Darin wird deutlich: Klauß ist nach der Niederlage von Beginn an emotional angefasst. Die Journalisten stellen bissige, aber immer noch sachliche Fragen. In diesen Zeiten reichen sie diese schriftlich ein – und auf dem Papier formuliert jeder nun einmal schärfer als im Gespräch von Angesicht zu Angesicht. Klauß aber sucht keine Ausflüchte, sondern bezieht zu jeder Frage klar Stellung.
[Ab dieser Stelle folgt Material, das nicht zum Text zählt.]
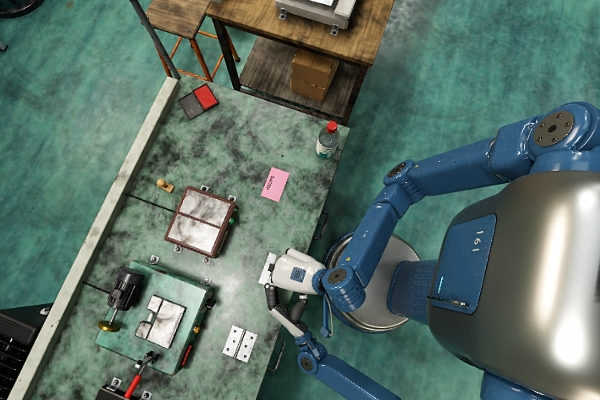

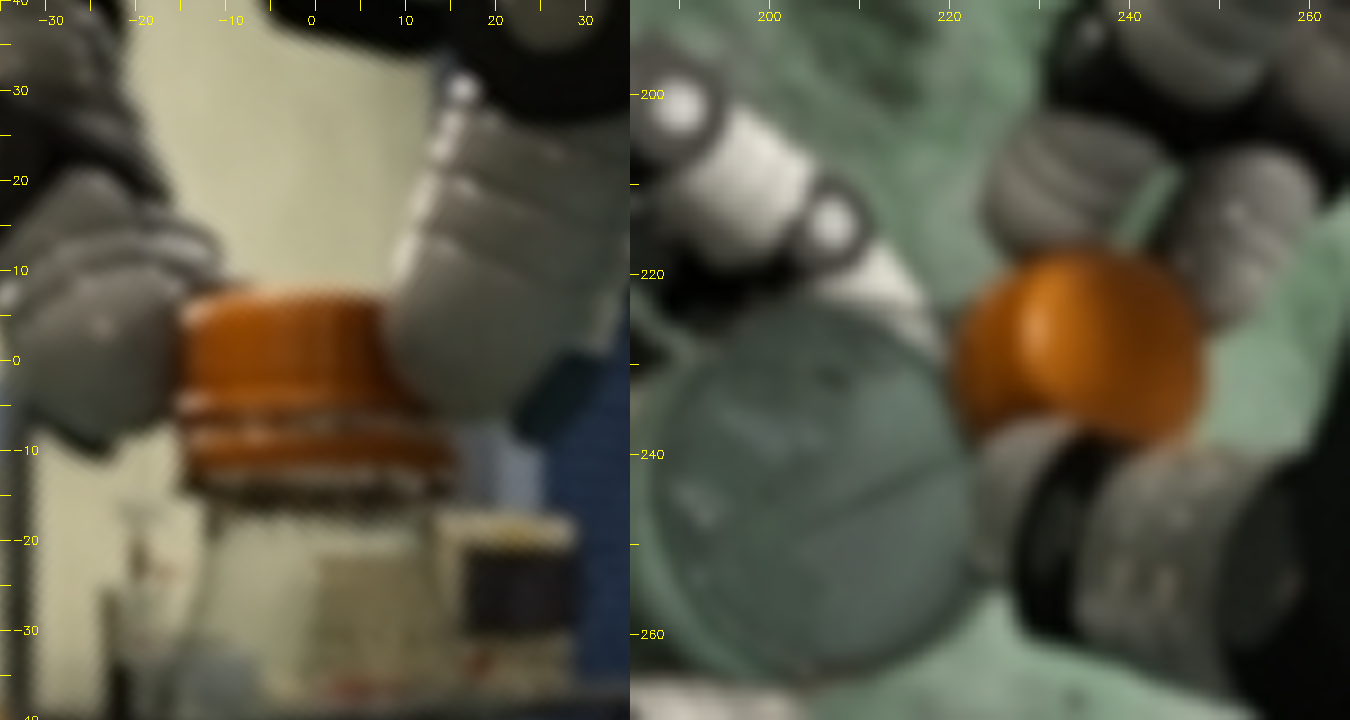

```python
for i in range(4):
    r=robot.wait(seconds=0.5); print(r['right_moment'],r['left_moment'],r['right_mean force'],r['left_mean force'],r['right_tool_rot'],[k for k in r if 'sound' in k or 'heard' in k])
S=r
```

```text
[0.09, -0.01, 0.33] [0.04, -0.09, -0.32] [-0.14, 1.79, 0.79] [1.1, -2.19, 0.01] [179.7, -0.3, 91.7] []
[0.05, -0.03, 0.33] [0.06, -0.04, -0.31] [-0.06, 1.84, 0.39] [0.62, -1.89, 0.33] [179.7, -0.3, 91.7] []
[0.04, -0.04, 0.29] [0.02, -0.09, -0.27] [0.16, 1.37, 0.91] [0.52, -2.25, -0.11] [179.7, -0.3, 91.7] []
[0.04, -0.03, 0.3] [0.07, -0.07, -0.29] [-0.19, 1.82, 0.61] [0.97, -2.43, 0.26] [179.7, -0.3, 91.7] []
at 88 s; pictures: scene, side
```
Erst als ihm vorgehalten wird, dass kein „Matchplan“ zu erkennen gewesen sei, fühlt er sich angegriffen. Der Trainer ist bekannt für seine akribische Vorbereitung und taktischen Analysen – genau diesen Vorwurf will er nicht auf sich sitzen lassen. Seine Antwort mit „asymmetrischen Linksverteidigern“ und „ballfernen Zehnern“ ist nichts anderes als die Aussage: Wenn du über Taktik reden willst, dann kannst du das gerne haben.
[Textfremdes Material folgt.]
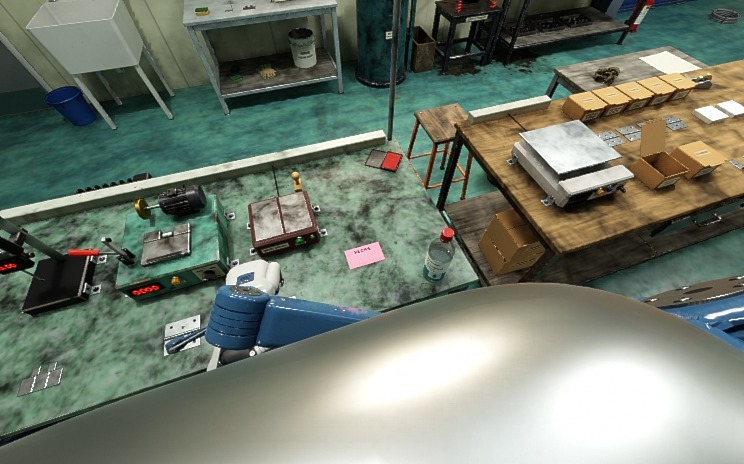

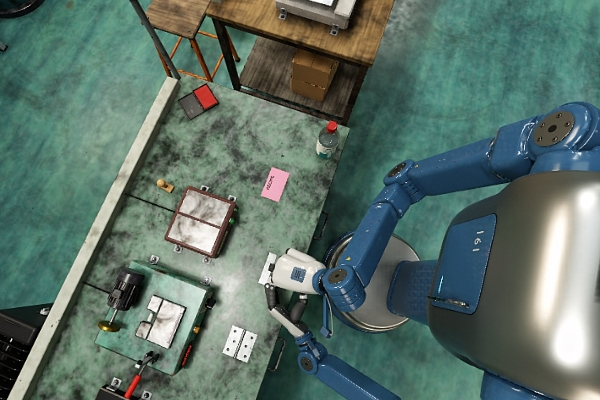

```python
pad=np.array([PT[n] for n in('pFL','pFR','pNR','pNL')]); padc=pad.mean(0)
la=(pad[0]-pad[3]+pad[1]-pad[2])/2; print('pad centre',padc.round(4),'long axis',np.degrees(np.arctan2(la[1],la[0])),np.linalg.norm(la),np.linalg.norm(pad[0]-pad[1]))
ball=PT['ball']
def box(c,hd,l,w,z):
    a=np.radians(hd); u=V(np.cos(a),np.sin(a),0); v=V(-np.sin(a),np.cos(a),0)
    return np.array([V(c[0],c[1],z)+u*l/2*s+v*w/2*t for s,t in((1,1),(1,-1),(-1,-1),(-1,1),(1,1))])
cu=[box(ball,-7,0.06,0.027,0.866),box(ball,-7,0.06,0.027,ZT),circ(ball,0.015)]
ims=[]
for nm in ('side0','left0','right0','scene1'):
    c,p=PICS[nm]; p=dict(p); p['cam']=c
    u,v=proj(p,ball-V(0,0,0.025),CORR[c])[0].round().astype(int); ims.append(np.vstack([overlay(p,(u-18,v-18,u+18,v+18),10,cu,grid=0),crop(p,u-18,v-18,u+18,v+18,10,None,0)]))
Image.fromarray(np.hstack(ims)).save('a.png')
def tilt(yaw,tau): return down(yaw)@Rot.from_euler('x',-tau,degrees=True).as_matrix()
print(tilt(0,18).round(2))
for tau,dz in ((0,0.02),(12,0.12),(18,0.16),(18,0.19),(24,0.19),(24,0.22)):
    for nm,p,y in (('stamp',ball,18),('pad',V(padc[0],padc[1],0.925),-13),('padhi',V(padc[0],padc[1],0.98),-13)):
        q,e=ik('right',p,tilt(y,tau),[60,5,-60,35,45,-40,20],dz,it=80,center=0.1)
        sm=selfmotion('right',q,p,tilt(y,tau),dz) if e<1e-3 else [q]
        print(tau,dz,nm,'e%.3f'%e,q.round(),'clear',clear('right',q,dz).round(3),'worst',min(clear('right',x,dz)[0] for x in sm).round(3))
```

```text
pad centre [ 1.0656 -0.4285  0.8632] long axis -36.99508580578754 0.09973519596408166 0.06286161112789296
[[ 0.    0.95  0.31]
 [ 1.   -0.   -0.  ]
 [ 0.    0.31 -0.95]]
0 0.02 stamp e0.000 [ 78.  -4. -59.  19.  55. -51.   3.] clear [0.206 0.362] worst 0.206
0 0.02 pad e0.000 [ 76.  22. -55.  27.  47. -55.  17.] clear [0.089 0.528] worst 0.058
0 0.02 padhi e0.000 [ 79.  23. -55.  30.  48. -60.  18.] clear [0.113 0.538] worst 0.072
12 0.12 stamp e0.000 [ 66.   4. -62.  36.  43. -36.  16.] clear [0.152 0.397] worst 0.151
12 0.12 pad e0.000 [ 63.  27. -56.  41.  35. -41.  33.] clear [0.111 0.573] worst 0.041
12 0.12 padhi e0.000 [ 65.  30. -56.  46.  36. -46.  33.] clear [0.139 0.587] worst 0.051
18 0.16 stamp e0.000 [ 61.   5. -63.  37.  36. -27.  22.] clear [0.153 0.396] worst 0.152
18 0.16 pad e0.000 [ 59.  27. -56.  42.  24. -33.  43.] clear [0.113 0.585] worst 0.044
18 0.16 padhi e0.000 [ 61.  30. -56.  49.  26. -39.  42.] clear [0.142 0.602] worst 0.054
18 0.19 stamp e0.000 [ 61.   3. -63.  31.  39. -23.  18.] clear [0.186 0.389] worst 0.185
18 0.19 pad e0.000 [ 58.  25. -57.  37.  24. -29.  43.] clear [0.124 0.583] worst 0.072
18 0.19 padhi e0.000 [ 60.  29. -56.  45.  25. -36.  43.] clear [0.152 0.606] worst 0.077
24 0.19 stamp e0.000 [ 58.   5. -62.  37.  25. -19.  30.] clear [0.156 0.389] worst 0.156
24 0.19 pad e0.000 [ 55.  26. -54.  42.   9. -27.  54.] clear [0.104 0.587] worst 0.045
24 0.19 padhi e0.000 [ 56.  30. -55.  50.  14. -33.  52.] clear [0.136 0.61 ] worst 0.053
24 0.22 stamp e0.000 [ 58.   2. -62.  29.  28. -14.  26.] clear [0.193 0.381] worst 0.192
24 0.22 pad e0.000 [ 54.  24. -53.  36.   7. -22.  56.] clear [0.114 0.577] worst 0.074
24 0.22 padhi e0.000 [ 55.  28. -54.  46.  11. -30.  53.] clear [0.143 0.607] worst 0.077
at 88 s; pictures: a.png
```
Klauß beleidigt niemanden oder stellt ihn in den Senkel, er spricht hier nicht zu den Fans, den Spielern oder einem Festsaalpublikum. Er antwortet punktgenau auf die Frage eines Journalisten, zwar schnippisch, aber nicht verwerflich. Man stelle sich einmal die Reaktion von Jürgen Klopp oder Thomas Tuchel vor, wenn ihnen vorgehalten würde, dass in ihrem Spiel kein Matchplan zu erkennen sei.
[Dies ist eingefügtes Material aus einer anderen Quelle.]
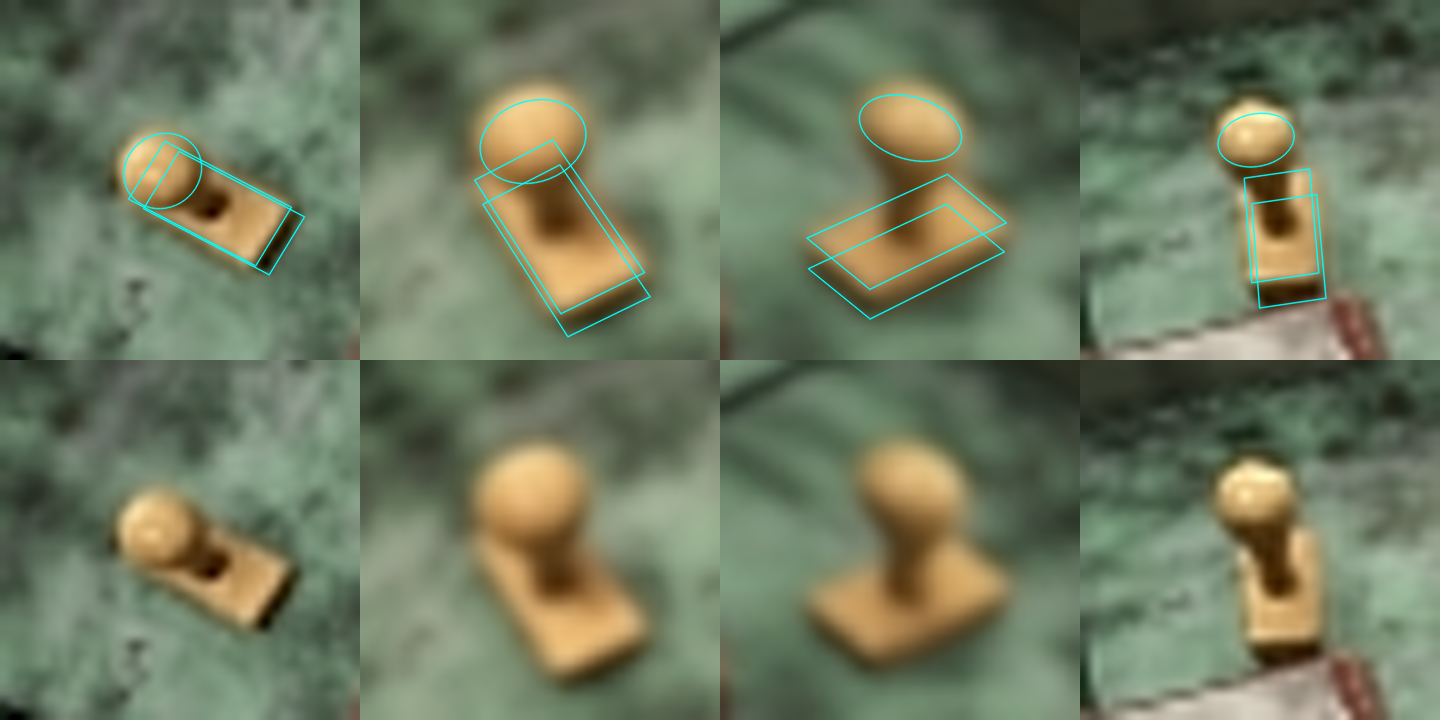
Nach seinen taktischen Ausführungen – und wirklich direkt nach dem viralen Clip – schränkt Klauß sogar selbst ein, dass Matchpläne und Taktik nicht viel helfen, wenn es an anderer Stelle hakt. „Es liegt nicht an Taktik, sondern an den Basics, die ich schon angesprochen habe: zweite Bälle gewinnen, direkte Duelle gewinnen, Sprints setzen, fleißig nacharbeiten, den ersten Kontakt sauber machen, 10-Meter-Pass zum Mitspieler bringen, mich aktiv freilaufen. Diese Dinge müssen erst mal funktionieren.“ Das war für jeden verständlich und bei weitem kein Trainer-Deutsch.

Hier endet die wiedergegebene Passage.